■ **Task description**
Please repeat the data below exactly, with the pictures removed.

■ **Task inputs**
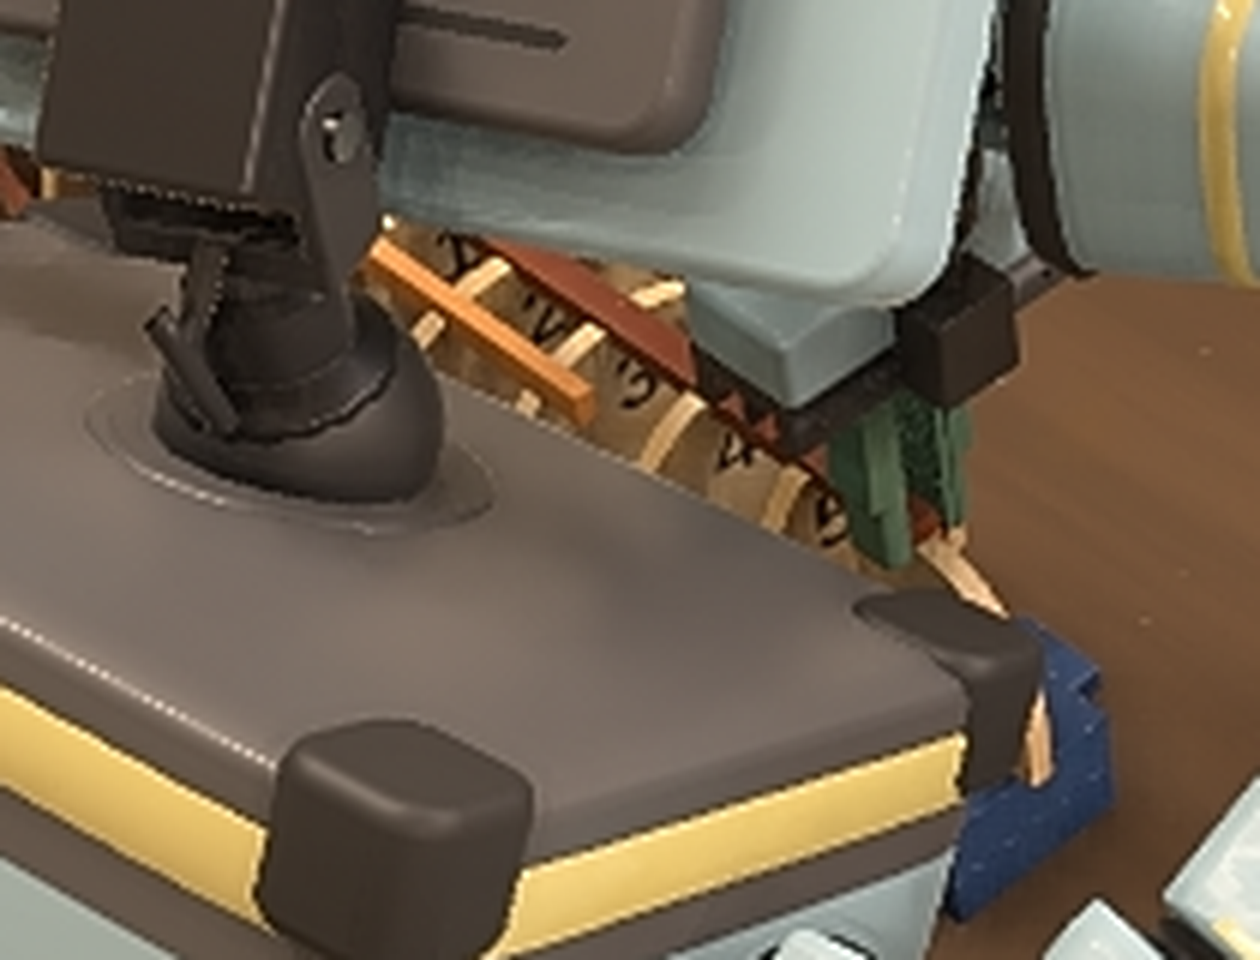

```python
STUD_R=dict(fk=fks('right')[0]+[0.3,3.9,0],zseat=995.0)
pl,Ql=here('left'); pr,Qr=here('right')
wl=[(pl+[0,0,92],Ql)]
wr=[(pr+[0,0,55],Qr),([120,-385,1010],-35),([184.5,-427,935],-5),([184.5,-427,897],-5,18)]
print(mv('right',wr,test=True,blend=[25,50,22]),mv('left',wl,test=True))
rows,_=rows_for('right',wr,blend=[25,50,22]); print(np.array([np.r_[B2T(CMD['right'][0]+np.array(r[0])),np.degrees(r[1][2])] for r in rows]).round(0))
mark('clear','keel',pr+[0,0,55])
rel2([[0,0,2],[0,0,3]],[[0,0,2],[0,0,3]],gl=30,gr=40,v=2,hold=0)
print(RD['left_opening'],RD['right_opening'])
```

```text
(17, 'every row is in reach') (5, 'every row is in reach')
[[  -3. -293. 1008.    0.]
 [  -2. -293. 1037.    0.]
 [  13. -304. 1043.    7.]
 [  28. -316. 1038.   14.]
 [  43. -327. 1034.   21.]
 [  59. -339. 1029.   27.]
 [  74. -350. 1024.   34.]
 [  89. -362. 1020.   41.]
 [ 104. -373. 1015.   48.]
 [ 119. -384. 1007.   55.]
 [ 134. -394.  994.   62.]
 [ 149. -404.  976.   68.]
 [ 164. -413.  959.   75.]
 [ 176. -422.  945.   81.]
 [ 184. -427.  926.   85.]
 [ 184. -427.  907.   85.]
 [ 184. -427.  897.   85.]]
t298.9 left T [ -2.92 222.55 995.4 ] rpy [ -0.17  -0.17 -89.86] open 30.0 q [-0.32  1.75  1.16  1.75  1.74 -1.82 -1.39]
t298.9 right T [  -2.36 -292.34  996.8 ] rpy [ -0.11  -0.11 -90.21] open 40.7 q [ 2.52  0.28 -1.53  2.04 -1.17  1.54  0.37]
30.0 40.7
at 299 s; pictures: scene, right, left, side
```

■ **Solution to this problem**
```python
STUD_R=dict(fk=fks('right')[0]+[0.3,3.9,0],zseat=995.0)
pl,Ql=here('left'); pr,Qr=here('right')
wl=[(pl+[0,0,92],Ql)]
wr=[(pr+[0,0,55],Qr),([120,-385,1010],-35),([184.5,-427,935],-5),([184.5,-427,897],-5,18)]
print(mv('right',wr,test=True,blend=[25,50,22]),mv('left',wl,test=True))
rows,_=rows_for('right',wr,blend=[25,50,22]); print(np.array([np.r_[B2T(CMD['right'][0]+np.array(r[0])),np.degrees(r[1][2])] for r in rows]).round(0))
mark('clear','keel',pr+[0,0,55])
rel2([[0,0,2],[0,0,3]],[[0,0,2],[0,0,3]],gl=30,gr=40,v=2,hold=0)
print(RD['left_opening'],RD['right_opening'])
```

```text
(17, 'every row is in reach') (5, 'every row is in reach')
[[  -3. -293. 1008.    0.]
 [  -2. -293. 1037.    0.]
 [  13. -304. 1043.    7.]
 [  28. -316. 1038.   14.]
 [  43. -327. 1034.   21.]
 [  59. -339. 1029.   27.]
 [  74. -350. 1024.   34.]
 [  89. -362. 1020.   41.]
 [ 104. -373. 1015.   48.]
 [ 119. -384. 1007.   55.]
 [ 134. -394.  994.   62.]
 [ 149. -404.  976.   68.]
 [ 164. -413.  959.   75.]
 [ 176. -422.  945.   81.]
 [ 184. -427.  926.   85.]
 [ 184. -427.  907.   85.]
 [ 184. -427.  897.   85.]]
t298.9 left T [ -2.92 222.55 995.4 ] rpy [ -0.17  -0.17 -89.86] open 30.0 q [-0.32  1.75  1.16  1.75  1.74 -1.82 -1.39]
t298.9 right T [  -2.36 -292.34  996.8 ] rpy [ -0.11  -0.11 -90.21] open 40.7 q [ 2.52  0.28 -1.53  2.04 -1.17  1.54  0.37]
30.0 40.7
at 299 s; pictures: scene, right, left, side
```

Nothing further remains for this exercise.